This story is set in the fictional town of Fool’s Gold, California, where Christmas and other holidays are taken seriously with parades, festivals, and other activities. Noel has moved to the little town from Los Angeles, after surviving a serious illness and leaving her law practice, to open a Christmas store. Gabriel is an army doctor visiting his family for the holiday season. When he and Noel meet by accident, and he offers to help in her store, romantic sparks fly between them.

After Gabriel’s experiences with wars in Iraq and Afghanistan, he’s not ready to commit to a relationship. Although Noel has loved and lost, she wants to move on and tries, unsuccessfully at first, to convince Gabriel that love is worth taking a risk. Then the two of them are snowed in at a deserted mountain cabin while searching for the perfect Christmas tree. The rest isn’t exactly history.
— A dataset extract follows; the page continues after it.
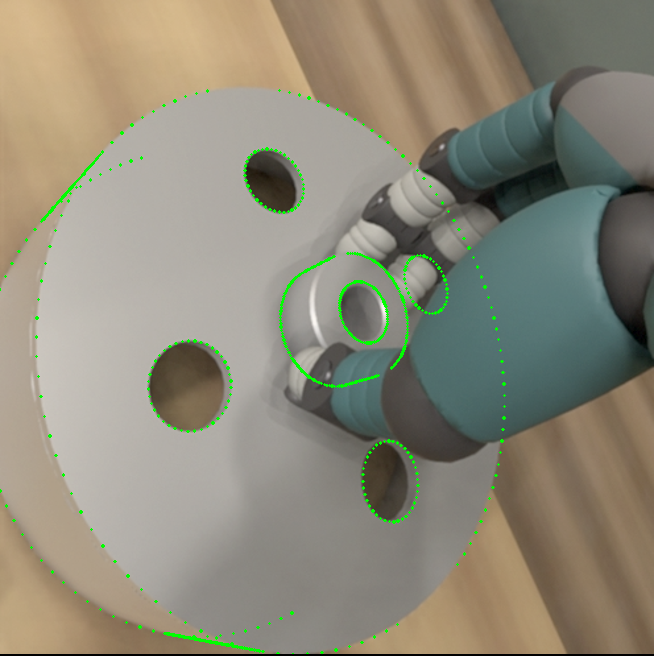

I used to enjoy this type of book. Boy meets girl, and girl falls in love with boy. Boy leaves girl heartbroken. Boy apologizes, and there’s a Christmas Eve wedding.

This is not very realistic. Yes, there are men and women who have fought overseas and are dealing with their own demons, but unlike Gabriel, it may take them longer than six weeks to propose marriage. It took my late husband Bill six months to work up the courage to ask me to marry him, and he wasn’t a war veteran. I hoped this time it would somehow be different, that a couple of days snowbound in a cabin with Noel would be a turning point for Gabriel, that he wouldn’t run off and break her heart, only to return at the end of the book, ready to marry her, but as the story wound its way to a conclusion, the outcome became more predictable.

Also, who in their right mind opens a Christmas store, even in a town like Fool’s Gold? I suppose a venture like that might be profitable from Labor Day through December, but after that, then what? It would have worked better as a Hallmark store. Oh well, such is life. On a more positive note, click this link to hear me sing a familiar song about winter romance.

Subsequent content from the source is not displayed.